Sedro-Woolley High School is a public high school in the city of Sedro-Woolley, Washington State. The school enrolls about 1394 in grades 9-12. Its colors are blue and white and the school mascot is the bear cub. It is the primary high school for the Sedro-Woolley School District, with State Street High School being the alternative school.

==Academics==
Sedro-Woolley High School has had a history of competitive academic success in multiple areas of study. In 1999 and 2000 the University of Washington's College of Oceanographic and Fishery Sciences sponsored a statewide science competition in conjunction with the National Oceanographic and Marine Sciences Championship conducted by the Consortium for Oceanographic Research and Education in Washington, DC. Both years Sedro-Woolley High School fielded the state championship Oceanographic Science Team beating out Seattle's Garfield High on each occasion.
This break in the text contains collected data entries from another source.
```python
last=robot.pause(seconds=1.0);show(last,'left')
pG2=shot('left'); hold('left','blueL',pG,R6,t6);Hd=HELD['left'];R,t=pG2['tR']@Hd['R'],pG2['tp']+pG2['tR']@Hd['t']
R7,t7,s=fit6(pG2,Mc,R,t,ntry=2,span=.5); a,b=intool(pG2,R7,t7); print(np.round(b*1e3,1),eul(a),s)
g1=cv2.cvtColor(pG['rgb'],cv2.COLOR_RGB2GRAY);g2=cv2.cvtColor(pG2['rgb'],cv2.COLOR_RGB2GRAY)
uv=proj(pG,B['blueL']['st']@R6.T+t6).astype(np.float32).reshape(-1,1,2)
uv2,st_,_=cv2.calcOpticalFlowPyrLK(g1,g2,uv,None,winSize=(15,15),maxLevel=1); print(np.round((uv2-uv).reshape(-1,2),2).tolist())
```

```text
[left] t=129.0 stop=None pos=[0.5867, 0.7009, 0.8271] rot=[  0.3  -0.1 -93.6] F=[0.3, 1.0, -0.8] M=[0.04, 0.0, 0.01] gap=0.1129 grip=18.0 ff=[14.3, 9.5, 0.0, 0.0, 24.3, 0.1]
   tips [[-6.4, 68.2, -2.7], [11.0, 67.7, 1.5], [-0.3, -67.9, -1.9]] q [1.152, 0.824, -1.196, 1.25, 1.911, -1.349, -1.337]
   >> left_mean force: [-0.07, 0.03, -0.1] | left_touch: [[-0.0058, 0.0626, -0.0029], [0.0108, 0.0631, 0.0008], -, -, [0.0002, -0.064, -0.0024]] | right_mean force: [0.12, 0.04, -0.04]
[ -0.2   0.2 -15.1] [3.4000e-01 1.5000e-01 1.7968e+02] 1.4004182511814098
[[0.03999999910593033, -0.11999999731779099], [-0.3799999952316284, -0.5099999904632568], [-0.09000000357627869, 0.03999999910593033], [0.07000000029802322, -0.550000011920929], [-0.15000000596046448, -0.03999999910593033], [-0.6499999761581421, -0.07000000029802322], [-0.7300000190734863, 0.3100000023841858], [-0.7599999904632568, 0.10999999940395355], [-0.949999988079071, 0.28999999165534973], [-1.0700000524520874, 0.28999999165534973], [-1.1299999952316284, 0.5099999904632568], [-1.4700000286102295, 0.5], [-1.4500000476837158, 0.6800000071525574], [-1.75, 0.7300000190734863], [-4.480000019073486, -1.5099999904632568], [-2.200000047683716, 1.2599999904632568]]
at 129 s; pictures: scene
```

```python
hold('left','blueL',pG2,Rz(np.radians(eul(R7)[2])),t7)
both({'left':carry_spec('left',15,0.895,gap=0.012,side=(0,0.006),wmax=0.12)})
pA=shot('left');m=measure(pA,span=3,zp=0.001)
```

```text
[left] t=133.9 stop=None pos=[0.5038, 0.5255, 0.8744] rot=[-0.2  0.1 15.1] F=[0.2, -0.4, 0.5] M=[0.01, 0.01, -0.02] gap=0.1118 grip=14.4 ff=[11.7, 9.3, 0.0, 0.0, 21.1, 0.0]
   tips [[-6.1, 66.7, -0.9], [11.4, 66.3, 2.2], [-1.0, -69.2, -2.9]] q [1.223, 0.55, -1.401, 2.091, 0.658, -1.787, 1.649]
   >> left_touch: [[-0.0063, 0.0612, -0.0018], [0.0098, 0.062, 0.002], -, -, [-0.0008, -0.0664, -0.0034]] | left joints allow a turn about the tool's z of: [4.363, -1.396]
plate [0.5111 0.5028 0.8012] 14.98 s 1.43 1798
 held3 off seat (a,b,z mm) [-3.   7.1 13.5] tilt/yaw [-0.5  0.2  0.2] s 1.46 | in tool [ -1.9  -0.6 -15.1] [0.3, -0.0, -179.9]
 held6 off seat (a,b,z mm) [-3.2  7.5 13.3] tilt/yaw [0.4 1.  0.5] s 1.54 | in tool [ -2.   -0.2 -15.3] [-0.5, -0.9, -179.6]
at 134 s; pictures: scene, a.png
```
In 2000, their team composed of David Peterson, Jonathan Hough, Ty Bergstrom, and alternate Kim Lowe went on to complete at the national level and finish in a multi-team tie for 5th place, being one of the only public schools to finish.

==Athletics==
Sedro-Woolley plays in the Northwest Conference as a size 2A school. A variety of sports are offered including football, soccer, wrestling, swimming, volleyball, basketball, tennis, golf, cross country, and track and field.